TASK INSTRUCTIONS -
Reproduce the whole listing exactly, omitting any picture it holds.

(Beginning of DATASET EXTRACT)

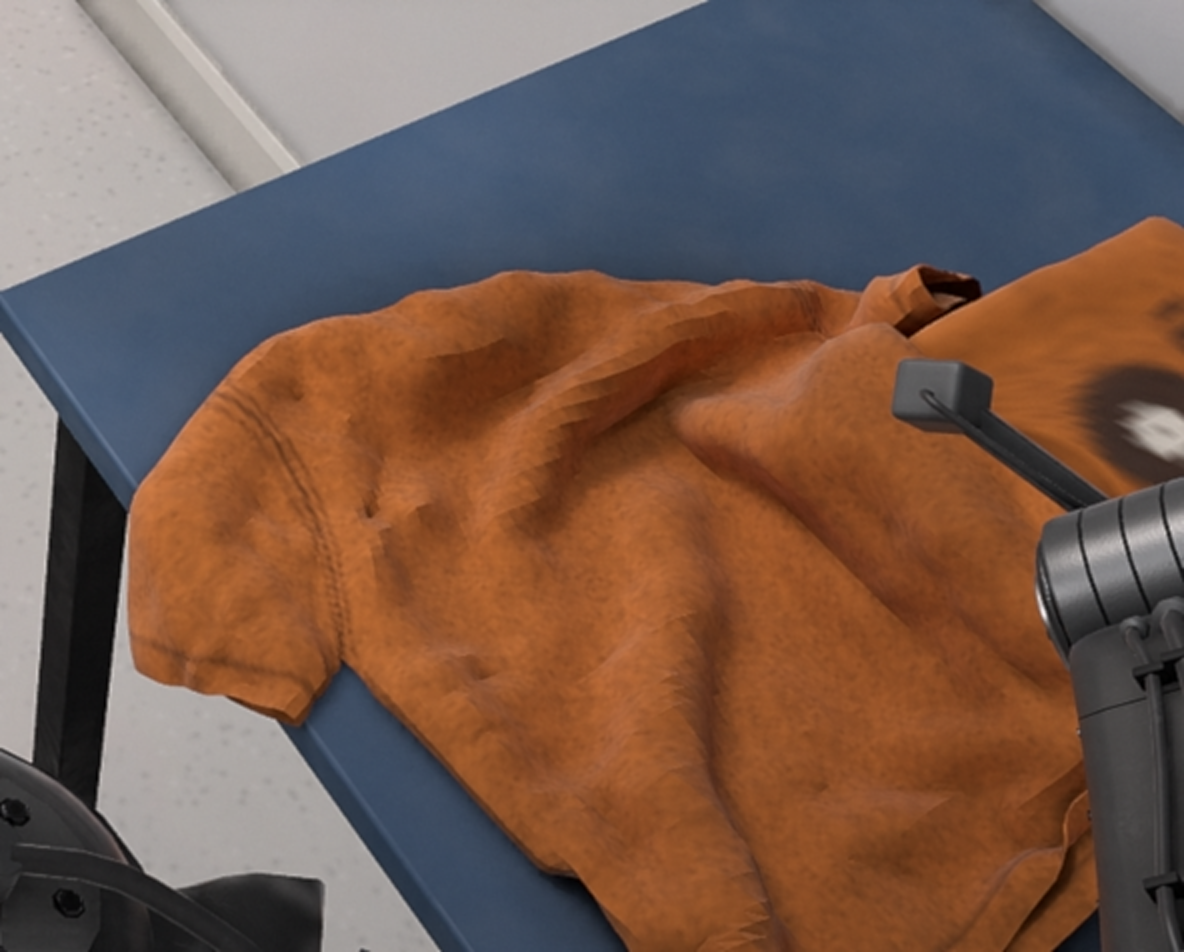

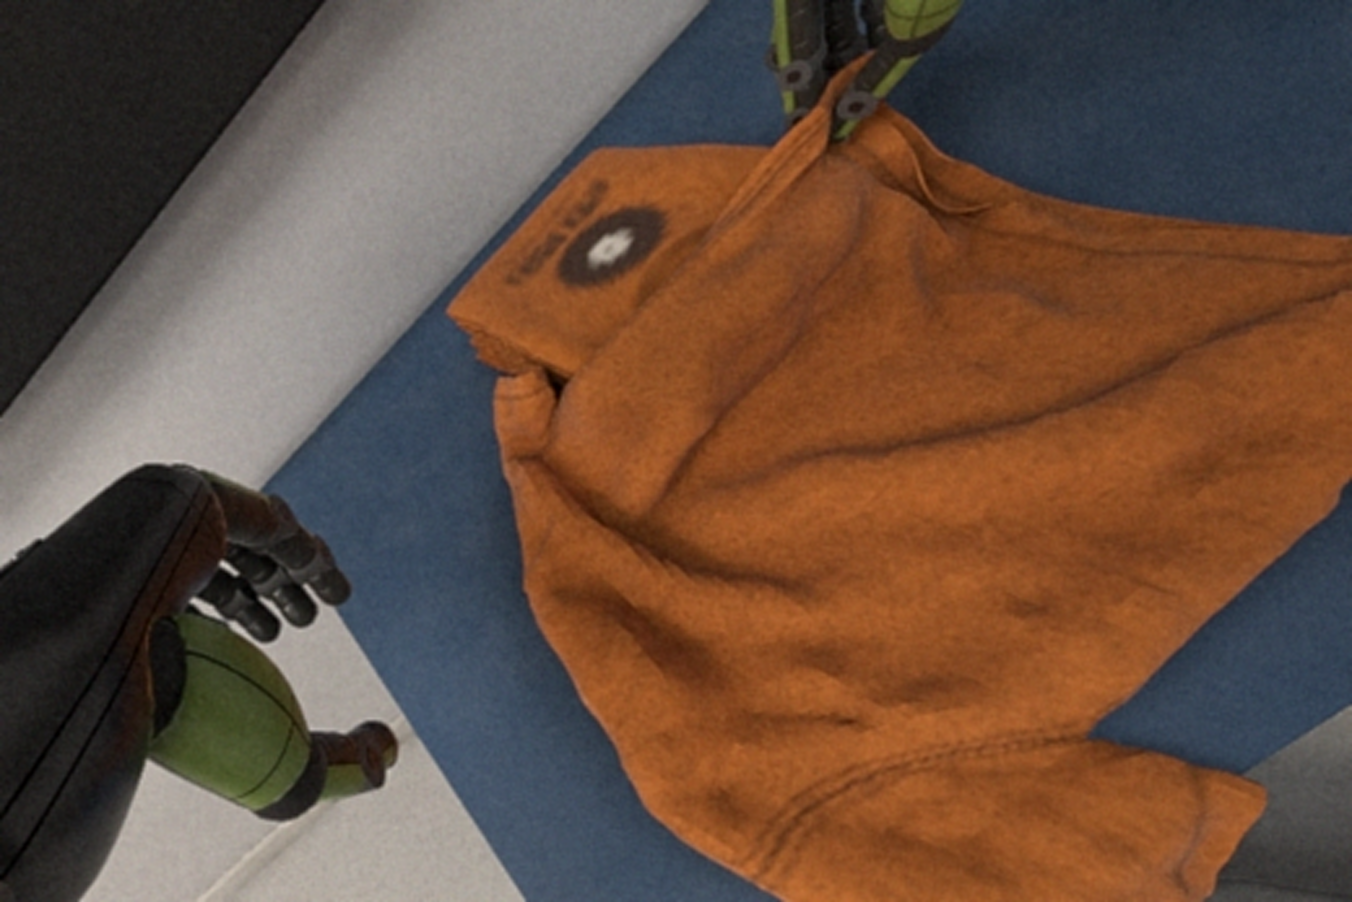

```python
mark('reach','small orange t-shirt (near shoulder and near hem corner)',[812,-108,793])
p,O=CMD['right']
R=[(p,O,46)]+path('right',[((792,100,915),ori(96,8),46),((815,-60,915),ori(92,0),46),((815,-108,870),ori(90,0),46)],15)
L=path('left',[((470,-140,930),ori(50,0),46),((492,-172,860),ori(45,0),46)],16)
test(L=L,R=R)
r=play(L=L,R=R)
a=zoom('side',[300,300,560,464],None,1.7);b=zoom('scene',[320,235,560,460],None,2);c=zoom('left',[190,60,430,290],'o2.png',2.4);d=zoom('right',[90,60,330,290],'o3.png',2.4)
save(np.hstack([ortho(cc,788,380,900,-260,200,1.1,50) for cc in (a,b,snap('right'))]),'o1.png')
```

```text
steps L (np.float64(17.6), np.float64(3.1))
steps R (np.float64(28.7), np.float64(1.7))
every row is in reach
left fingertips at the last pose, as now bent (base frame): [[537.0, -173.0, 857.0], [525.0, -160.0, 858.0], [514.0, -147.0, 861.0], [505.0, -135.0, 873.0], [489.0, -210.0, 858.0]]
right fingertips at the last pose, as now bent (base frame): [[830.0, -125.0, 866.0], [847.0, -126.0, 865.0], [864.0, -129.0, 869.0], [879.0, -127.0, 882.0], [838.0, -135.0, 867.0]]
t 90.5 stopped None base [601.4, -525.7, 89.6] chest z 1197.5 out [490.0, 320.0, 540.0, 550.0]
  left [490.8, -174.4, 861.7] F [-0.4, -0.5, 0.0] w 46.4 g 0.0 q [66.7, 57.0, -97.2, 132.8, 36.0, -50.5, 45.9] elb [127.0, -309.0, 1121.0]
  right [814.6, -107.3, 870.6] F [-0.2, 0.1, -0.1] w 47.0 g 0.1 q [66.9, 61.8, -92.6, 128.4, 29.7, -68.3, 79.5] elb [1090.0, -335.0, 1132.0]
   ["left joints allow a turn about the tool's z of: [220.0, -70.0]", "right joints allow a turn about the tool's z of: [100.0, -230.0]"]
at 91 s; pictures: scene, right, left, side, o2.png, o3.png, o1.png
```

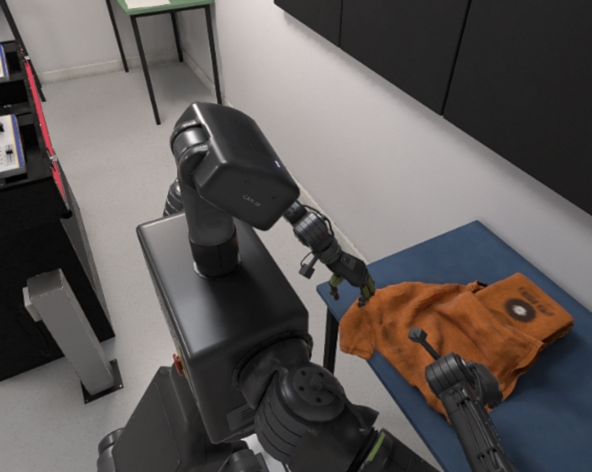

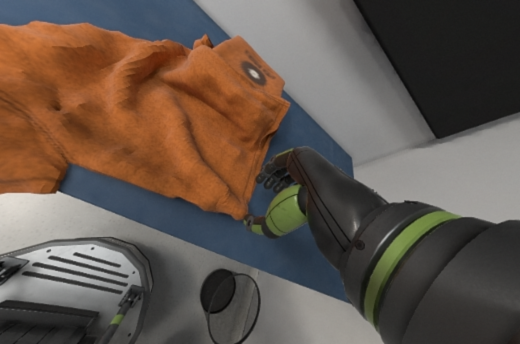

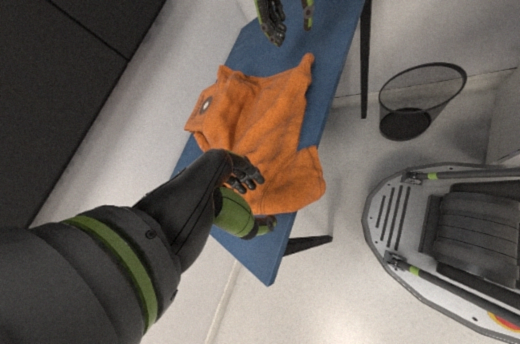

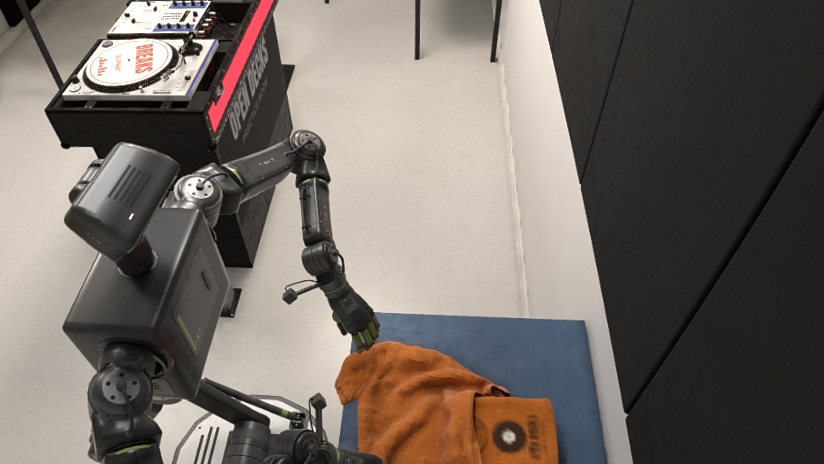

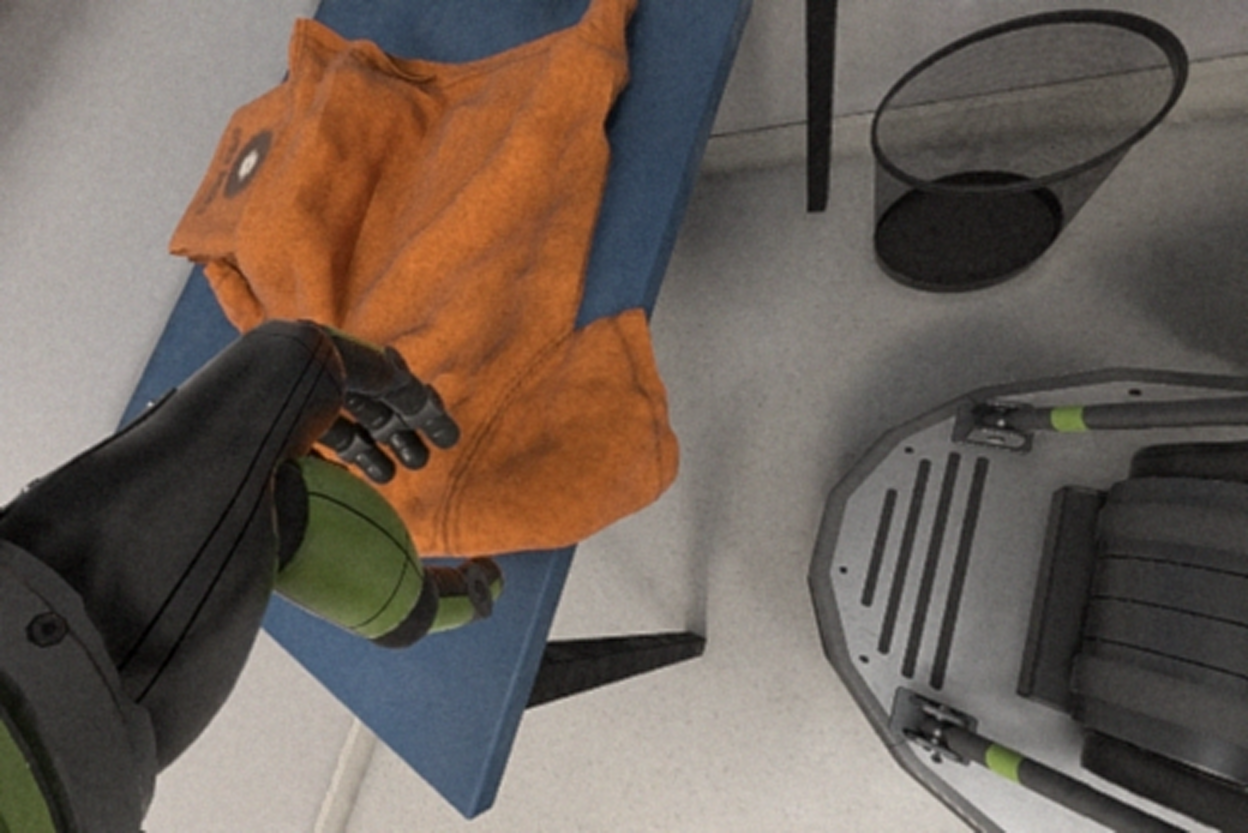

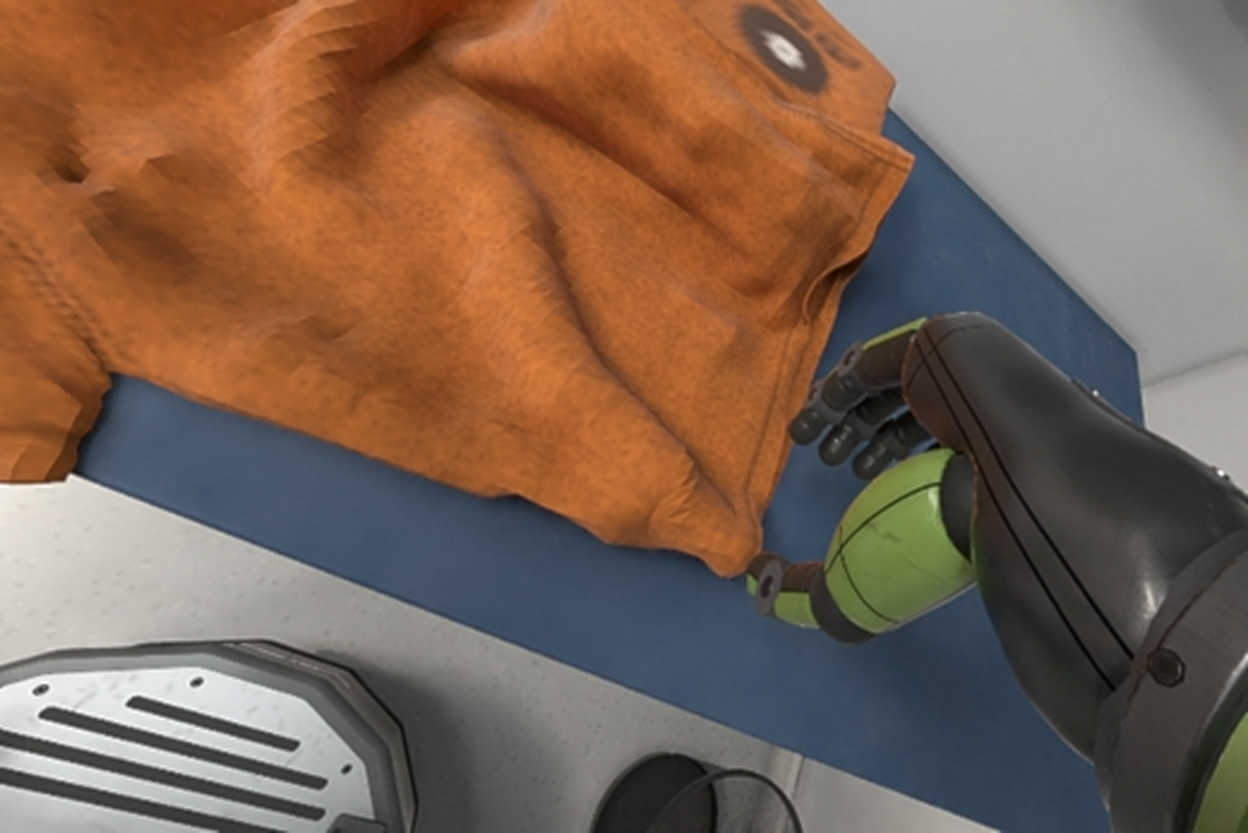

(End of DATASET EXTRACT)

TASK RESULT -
```python
mark('reach','small orange t-shirt (near shoulder and near hem corner)',[812,-108,793])
p,O=CMD['right']
R=[(p,O,46)]+path('right',[((792,100,915),ori(96,8),46),((815,-60,915),ori(92,0),46),((815,-108,870),ori(90,0),46)],15)
L=path('left',[((470,-140,930),ori(50,0),46),((492,-172,860),ori(45,0),46)],16)
test(L=L,R=R)
r=play(L=L,R=R)
a=zoom('side',[300,300,560,464],None,1.7);b=zoom('scene',[320,235,560,460],None,2);c=zoom('left',[190,60,430,290],'o2.png',2.4);d=zoom('right',[90,60,330,290],'o3.png',2.4)
save(np.hstack([ortho(cc,788,380,900,-260,200,1.1,50) for cc in (a,b,snap('right'))]),'o1.png')
```

```text
steps L (np.float64(17.6), np.float64(3.1))
steps R (np.float64(28.7), np.float64(1.7))
every row is in reach
left fingertips at the last pose, as now bent (base frame): [[537.0, -173.0, 857.0], [525.0, -160.0, 858.0], [514.0, -147.0, 861.0], [505.0, -135.0, 873.0], [489.0, -210.0, 858.0]]
right fingertips at the last pose, as now bent (base frame): [[830.0, -125.0, 866.0], [847.0, -126.0, 865.0], [864.0, -129.0, 869.0], [879.0, -127.0, 882.0], [838.0, -135.0, 867.0]]
t 90.5 stopped None base [601.4, -525.7, 89.6] chest z 1197.5 out [490.0, 320.0, 540.0, 550.0]
  left [490.8, -174.4, 861.7] F [-0.4, -0.5, 0.0] w 46.4 g 0.0 q [66.7, 57.0, -97.2, 132.8, 36.0, -50.5, 45.9] elb [127.0, -309.0, 1121.0]
  right [814.6, -107.3, 870.6] F [-0.2, 0.1, -0.1] w 47.0 g 0.1 q [66.9, 61.8, -92.6, 128.4, 29.7, -68.3, 79.5] elb [1090.0, -335.0, 1132.0]
   ["left joints allow a turn about the tool's z of: [220.0, -70.0]", "right joints allow a turn about the tool's z of: [100.0, -230.0]"]
at 91 s; pictures: scene, right, left, side, o2.png, o3.png, o1.png
```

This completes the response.